2. Description of facial expressions
- move
- Enter the video and run:
python inference.py ---modal video ---model_path . /HumanOmni_7B --video_path sample.mp4 --instruct "What's the major facial expression?"
- The output may be "smile" or "frown" with a brief description.
- suggestion
- Testing with short 10-30 second videos works better.
3. Movement understanding
- move
- Enter the video and run:
python inference.py ---modal video ---model_path . /HumanOmni_7B --video_path sample.mp4 --instruct "Describe the major action in detail."
- Outputs a description of the action, such as "a person is walking".
- finesse
- Make sure the action is obvious and avoid background clutter.
4. Speech processing
- move
- Input video with audio, run:
python inference.py ---modal audio ---model_path . /HumanOmni_7B --video_path sample.mp4 --instruct "What did the person say?"
- Output voice content, such as "Dogs are sitting by the door".
- take note of
- Audio should be clear and work best without noise.
5. Multimodal fusion
- move
- Input video and audio, run:
python inference.py --modal video_audio ---model_path . /HumanOmni_7B --video_path sample.mp4 --instruct "Describe this video."
- The model will give a full description in conjunction with the picture and sound.
- dominance
- Ability to capture the correlation between emotions and actions for a more comprehensive analysis.
6. Training on customized data sets
- move
- Prepare a data file in JSON format containing the video path and command dialog. For example:
[
{
"video": "path/to/video.mp4",
"conversations": [
{"from": "human", "value": "What's the emotion?"}, {"from": "gpt", "value": "gpt" }
{"from": "gpt", "value": "sad"}
]
}
]
- downloading
HumanOmni-7B-Video
cap (a poem)HumanOmni-7B-Audio
Weights. - Run the training script:
bash scripts/train/finetune_humanomni.sh
- use
- It is possible to optimize the model with your own video data.

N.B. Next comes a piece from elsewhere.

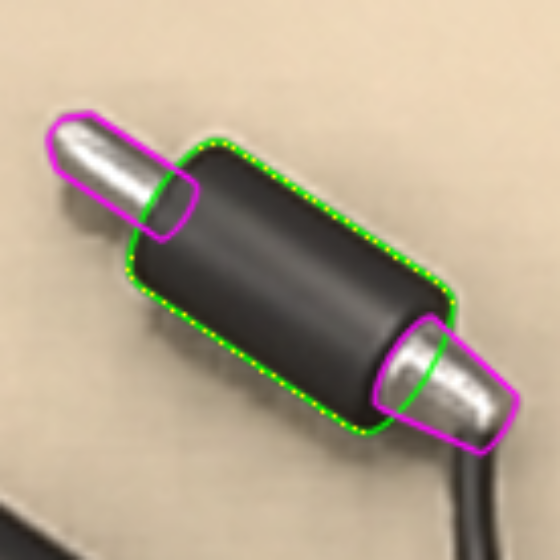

Frequently Asked Questions
- Runtime Error: Check that the Python and PyTorch versions match.
- Model Load Failure: Confirm that the path is correct and that there is enough disk space (about 10GB for the model).

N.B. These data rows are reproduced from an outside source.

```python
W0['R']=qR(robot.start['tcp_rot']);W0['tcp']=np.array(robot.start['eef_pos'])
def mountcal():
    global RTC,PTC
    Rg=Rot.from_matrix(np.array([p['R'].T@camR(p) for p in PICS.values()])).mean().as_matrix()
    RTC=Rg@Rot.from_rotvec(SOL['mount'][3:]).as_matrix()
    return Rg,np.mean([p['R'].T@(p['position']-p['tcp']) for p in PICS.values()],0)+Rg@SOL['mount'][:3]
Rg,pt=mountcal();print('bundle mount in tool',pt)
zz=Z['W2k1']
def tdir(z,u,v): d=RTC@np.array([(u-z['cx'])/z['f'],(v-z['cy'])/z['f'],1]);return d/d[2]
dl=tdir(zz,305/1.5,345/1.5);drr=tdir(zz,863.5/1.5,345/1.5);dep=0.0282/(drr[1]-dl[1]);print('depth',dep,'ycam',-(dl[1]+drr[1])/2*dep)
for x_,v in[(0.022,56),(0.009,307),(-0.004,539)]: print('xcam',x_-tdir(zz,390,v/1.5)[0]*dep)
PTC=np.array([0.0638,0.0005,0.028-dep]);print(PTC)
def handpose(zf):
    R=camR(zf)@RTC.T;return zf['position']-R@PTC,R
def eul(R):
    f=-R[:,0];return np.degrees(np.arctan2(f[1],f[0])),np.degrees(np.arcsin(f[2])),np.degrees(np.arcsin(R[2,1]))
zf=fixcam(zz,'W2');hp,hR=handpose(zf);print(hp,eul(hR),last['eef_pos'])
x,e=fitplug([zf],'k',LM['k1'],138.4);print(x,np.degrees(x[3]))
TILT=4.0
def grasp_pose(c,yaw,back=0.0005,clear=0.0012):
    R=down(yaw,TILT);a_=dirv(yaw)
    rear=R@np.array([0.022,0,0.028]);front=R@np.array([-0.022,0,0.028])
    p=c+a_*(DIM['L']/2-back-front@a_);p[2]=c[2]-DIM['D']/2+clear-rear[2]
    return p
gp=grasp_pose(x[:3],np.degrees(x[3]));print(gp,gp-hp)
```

- The results are not accurate.: Switch to clear video or adjust instruction presentation.
With these steps, users can easily install and use HumanOmni and experience its powerful features.
application scenario
- Educational research
Analyze classroom videos to identify student mood and engagement and help teachers adjust their teaching style. - medical assisting
The patient's expression and tone of voice aids the physician in determining psychological states, such as anxiety or depression. - film and television production
Analyze character emotions and actions to generate subtitles or plot descriptions to enhance creative efficiency. - social analytics
Used for conference video to understand participants' emotions and behaviors and optimize communication.
QA
- What file formats are supported?
Supports MP4 format, audio needs to be embedded in the video. - Do I need to network?
Not required. Download the code and model for offline use. - How does the model perform?

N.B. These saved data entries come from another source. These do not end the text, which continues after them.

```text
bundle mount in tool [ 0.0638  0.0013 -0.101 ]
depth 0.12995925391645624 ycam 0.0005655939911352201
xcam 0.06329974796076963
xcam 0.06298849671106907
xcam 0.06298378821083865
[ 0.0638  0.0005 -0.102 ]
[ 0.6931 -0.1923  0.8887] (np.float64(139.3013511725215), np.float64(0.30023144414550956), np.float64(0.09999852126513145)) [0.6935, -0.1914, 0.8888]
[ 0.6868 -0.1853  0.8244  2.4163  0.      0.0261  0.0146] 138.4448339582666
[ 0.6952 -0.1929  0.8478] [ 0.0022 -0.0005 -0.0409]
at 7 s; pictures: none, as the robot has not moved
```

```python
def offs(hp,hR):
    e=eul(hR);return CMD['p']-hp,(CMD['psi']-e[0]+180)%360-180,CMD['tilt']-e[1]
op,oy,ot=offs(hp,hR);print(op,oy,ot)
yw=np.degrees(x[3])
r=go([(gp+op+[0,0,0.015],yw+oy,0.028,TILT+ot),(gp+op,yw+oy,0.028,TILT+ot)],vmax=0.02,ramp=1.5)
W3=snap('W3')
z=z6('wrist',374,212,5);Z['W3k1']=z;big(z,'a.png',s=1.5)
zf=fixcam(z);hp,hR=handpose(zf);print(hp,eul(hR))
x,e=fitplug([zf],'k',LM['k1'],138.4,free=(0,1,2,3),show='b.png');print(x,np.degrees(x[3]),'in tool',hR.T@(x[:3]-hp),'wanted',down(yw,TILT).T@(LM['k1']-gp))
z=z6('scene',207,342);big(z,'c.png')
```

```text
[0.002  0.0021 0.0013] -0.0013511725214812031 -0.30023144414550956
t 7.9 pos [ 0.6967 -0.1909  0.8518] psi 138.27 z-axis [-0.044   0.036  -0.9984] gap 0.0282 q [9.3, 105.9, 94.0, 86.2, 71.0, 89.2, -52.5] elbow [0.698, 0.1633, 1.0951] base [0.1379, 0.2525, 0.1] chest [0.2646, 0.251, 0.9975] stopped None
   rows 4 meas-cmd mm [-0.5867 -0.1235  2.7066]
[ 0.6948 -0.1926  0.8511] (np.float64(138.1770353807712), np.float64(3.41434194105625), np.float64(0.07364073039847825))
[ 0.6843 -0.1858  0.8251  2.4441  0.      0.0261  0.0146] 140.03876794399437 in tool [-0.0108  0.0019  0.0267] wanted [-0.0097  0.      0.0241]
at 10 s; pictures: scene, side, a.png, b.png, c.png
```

In terms of emotional comprehension, HumanOmni's DFEW data UAR amounted to 74.861 TP3T, far exceeding the 50.571 TP3T of GPT4-O. The average score for action comprehension was 72.6, which was higher than the 67.7 of Qwen2-VL-7B. - Can ordinary people use it?
Basic programming skills are required. If you don't know how to code, it is recommended to ask a technician for help.